03.11.2024 – 28.11.2024 Ecuador und Galapagos – 24./25. Tag: Flug von Galapagos über Guayaquil und Quito nach Madrid

Heute stand uns der lange Ritt zurück nach Europa bevor. Zum Glück wurden wir aber wenigstens erst um 8:45 Uhr abgeholt, so dass wir einigermaßen ausschlafen konnten und auch noch Zeit zum Frühstücken hatten.

Anschließend wurden wir dann auf einer rund 45minütigen Fahrt über die Insel zum Fähranleger der Insel Baltra gebracht. Baltra ist eine kleine vorgelagerte Insel, auf der sich der Flughafen für Santa Cruz befindet.

Mit dem Taxiboot setzten wir wieder für 1 Dollar pro Person über. Auf Baltra mussten wir uns dann noch ein Busticket zum Flughafen besorgen, was nochmal 5 Dollar pro Person kostete. Es fuhren zwei Busse. Unser Gepäck landete im anderen Bus, aber wir waren guter Dinge, dass diese trotzdem ankommen. Die Fahrt dauerte auch nicht allzu lange, bis wir den Flughafen erreichten. Wie süß im Vergleich zu Frankfurt 😉.

Am Flughafen warteten dann schon unsere Mitreisenden mit unserem Gepäck auf uns. Sehr aufmerksam.

Eingecheckt hatten wir schon am Vorabend. Jetzt war nur noch Koffer aufgeben angesagt. Da musste ich dann nochmal bangen, weil mein Koffer stolze 25 kg auf die Waage brachte. Wahrscheinlich ging es durch, weil Björn nur 21 kg hatte. Glücklicherweise konnten wir das Gepäck auch bis Madrid durchchecken, die anderen bis Frankfurt oder Berlin. Meinen Panamahut hatte ich in einer Schachtel als zweites Handgepäckstück, auch hier moserte niemand.

Ab durch die Sicherheitskontrolle und dann hatten wir noch Zeit zum Geschäfte gucken und um einen Kaffee zu trinken.

Schließlich wurde unser Flug aufgerufen und unsere Boarding Gruppe war an der Reihe. Die Pässe wurden kontrolliert und wir wurden Richtung Rollfeld geschickt. Dort mussten wir dann ausharren. Nach ca. 20 Minuten wurden wir aber zurückzitiert und es ging zurück zum Gate. Dort bekamen wir dann ein Getränk und einen Keks in die Hand gedrückt und mussten unterschreiben, dass wir das erhalten haben. Merkwürdige Sache.

Anschließend war wieder warten angesagt. Letztendlich saßen wir nach erneuter Passkontrolle irgendwann im Flieger und mit rund einer Stunde Verspätung ging es dann los. Der Flug dauerte ungefähr 1,5 h bis nach Guayaquil, wo wir eine Zwischenlandung machten. Hier Wir durften aber im Flieger bleiben. Einige Passagiere stiegen aus, andere kamen hinzu. Hier auf dem Festland hatten wir wieder eine Stunde Zeitverschiebung. Der Stop hat vielleicht 45 Minuten gedauert, dann ging es nochmal 30-45 Minuten weiter nach Quito. Hier verließen wir den Flieger. Unser Gepäck mussten wir ja glücklicherweise nicht abholen. Hier wären normal 3 h Aufenthalt gewesen, durch unsere Verspätung war es dann etwas kürzer.

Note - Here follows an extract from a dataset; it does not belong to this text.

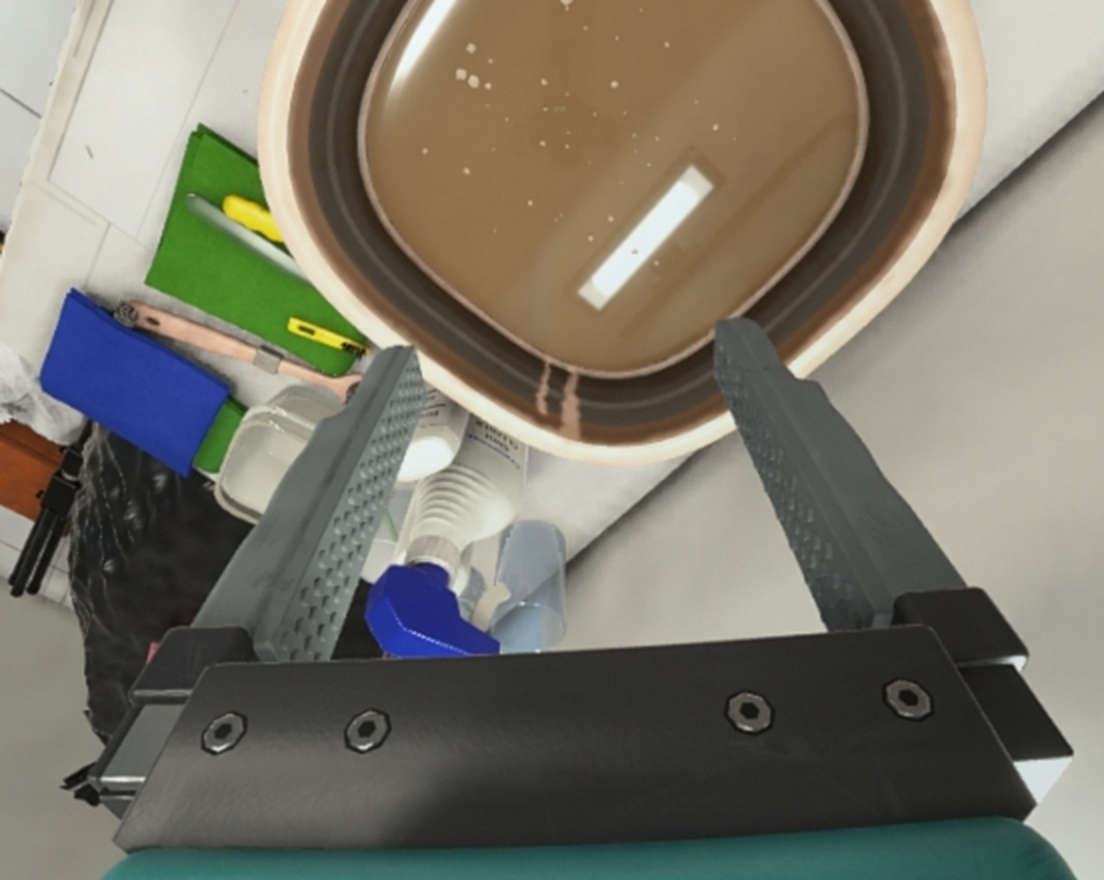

Aber wir mussten ja sowieso nochmal durch die Passkontrolle und die Sicherheitskontrolle für die internationalen Flüge. Anschließend hatten wir noch etwas Zeit zum Bummeln.

Um 18:50 Uhr abends ging dann der Iberia-Flieger nach Madrid. Die Flugzeit war mit 10:20 h angegeben.

Nachdem der Flieger auf dem Hinweg so eine Hasenkiste war, hatte ich mich vor rund einer Woche entschieden, Plätze am Notausgang zu buchen, wenn denn noch welche frei wären. Am Tag der Buchung hat dann die Iberia-Seite ein bisschen rumgezickt. Notausgang war noch frei, allerdings für 89 Euro pro Person. Das war mir dann grade egal und ich hatte gebucht. Allerdings hatte ich mich noch gewundert, warum mir insgesamt nur 20 Plätze zur Auswahl angeboten wurden. Erst ein paar Tage später hatte ich realisiert, dass ich aus Versehen sogar Premium Economy mit Notausgang gebucht hatte. So schön so gut.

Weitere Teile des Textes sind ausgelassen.